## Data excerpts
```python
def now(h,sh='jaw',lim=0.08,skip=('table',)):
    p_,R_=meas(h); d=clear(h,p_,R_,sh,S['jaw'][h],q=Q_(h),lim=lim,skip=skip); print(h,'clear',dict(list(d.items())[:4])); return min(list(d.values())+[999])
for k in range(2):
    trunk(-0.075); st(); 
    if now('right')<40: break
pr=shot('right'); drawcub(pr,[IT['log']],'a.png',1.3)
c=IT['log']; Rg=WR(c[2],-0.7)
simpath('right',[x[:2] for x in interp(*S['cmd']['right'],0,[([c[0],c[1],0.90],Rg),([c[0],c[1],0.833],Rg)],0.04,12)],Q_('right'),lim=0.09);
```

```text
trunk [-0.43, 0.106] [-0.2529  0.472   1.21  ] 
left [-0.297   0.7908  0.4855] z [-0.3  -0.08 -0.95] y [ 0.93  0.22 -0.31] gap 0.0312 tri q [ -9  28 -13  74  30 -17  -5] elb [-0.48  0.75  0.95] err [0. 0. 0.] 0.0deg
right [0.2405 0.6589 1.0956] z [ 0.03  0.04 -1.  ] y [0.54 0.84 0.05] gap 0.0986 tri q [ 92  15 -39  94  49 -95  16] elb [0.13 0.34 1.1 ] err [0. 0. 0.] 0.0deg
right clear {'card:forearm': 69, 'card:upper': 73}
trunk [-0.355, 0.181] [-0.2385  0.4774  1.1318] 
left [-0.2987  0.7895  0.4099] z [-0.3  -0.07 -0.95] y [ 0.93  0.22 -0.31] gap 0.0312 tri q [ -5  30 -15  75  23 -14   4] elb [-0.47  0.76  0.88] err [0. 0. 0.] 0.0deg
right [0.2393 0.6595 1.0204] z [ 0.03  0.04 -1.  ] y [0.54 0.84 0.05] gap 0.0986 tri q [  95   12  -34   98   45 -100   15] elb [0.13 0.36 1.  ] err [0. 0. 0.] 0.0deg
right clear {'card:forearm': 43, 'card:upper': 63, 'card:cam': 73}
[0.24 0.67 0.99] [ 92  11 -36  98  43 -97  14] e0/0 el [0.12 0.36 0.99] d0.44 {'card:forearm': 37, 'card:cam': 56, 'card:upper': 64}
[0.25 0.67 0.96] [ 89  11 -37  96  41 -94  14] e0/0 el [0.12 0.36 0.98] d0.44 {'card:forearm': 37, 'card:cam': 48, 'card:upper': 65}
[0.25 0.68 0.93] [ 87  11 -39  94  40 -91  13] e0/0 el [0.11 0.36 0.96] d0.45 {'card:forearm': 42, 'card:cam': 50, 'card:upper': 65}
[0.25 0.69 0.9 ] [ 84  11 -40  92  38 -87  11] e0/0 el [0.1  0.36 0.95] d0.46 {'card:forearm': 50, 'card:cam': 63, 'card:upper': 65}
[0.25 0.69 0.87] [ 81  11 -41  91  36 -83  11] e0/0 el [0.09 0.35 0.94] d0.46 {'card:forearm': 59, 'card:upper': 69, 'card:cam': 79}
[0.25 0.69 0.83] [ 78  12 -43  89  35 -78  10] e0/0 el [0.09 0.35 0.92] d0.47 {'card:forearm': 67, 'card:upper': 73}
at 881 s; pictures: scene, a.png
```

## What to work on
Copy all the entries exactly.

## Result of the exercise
```python
def now(h,sh='jaw',lim=0.08,skip=('table',)):
    p_,R_=meas(h); d=clear(h,p_,R_,sh,S['jaw'][h],q=Q_(h),lim=lim,skip=skip); print(h,'clear',dict(list(d.items())[:4])); return min(list(d.values())+[999])
for k in range(2):
    trunk(-0.075); st(); 
    if now('right')<40: break
pr=shot('right'); drawcub(pr,[IT['log']],'a.png',1.3)
c=IT['log']; Rg=WR(c[2],-0.7)
simpath('right',[x[:2] for x in interp(*S['cmd']['right'],0,[([c[0],c[1],0.90],Rg),([c[0],c[1],0.833],Rg)],0.04,12)],Q_('right'),lim=0.09);
```

```text
trunk [-0.43, 0.106] [-0.2529  0.472   1.21  ] 
left [-0.297   0.7908  0.4855] z [-0.3  -0.08 -0.95] y [ 0.93  0.22 -0.31] gap 0.0312 tri q [ -9  28 -13  74  30 -17  -5] elb [-0.48  0.75  0.95] err [0. 0. 0.] 0.0deg
right [0.2405 0.6589 1.0956] z [ 0.03  0.04 -1.  ] y [0.54 0.84 0.05] gap 0.0986 tri q [ 92  15 -39  94  49 -95  16] elb [0.13 0.34 1.1 ] err [0. 0. 0.] 0.0deg
right clear {'card:forearm': 69, 'card:upper': 73}
trunk [-0.355, 0.181] [-0.2385  0.4774  1.1318] 
left [-0.2987  0.7895  0.4099] z [-0.3  -0.07 -0.95] y [ 0.93  0.22 -0.31] gap 0.0312 tri q [ -5  30 -15  75  23 -14   4] elb [-0.47  0.76  0.88] err [0. 0. 0.] 0.0deg
right [0.2393 0.6595 1.0204] z [ 0.03  0.04 -1.  ] y [0.54 0.84 0.05] gap 0.0986 tri q [  95   12  -34   98   45 -100   15] elb [0.13 0.36 1.  ] err [0. 0. 0.] 0.0deg
right clear {'card:forearm': 43, 'card:upper': 63, 'card:cam': 73}
[0.24 0.67 0.99] [ 92  11 -36  98  43 -97  14] e0/0 el [0.12 0.36 0.99] d0.44 {'card:forearm': 37, 'card:cam': 56, 'card:upper': 64}
[0.25 0.67 0.96] [ 89  11 -37  96  41 -94  14] e0/0 el [0.12 0.36 0.98] d0.44 {'card:forearm': 37, 'card:cam': 48, 'card:upper': 65}
[0.25 0.68 0.93] [ 87  11 -39  94  40 -91  13] e0/0 el [0.11 0.36 0.96] d0.45 {'card:forearm': 42, 'card:cam': 50, 'card:upper': 65}
[0.25 0.69 0.9 ] [ 84  11 -40  92  38 -87  11] e0/0 el [0.1  0.36 0.95] d0.46 {'card:forearm': 50, 'card:cam': 63, 'card:upper': 65}
[0.25 0.69 0.87] [ 81  11 -41  91  36 -83  11] e0/0 el [0.09 0.35 0.94] d0.46 {'card:forearm': 59, 'card:upper': 69, 'card:cam': 79}
[0.25 0.69 0.83] [ 78  12 -43  89  35 -78  10] e0/0 el [0.09 0.35 0.92] d0.47 {'card:forearm': 67, 'card:upper': 73}
at 881 s; pictures: scene, a.png
```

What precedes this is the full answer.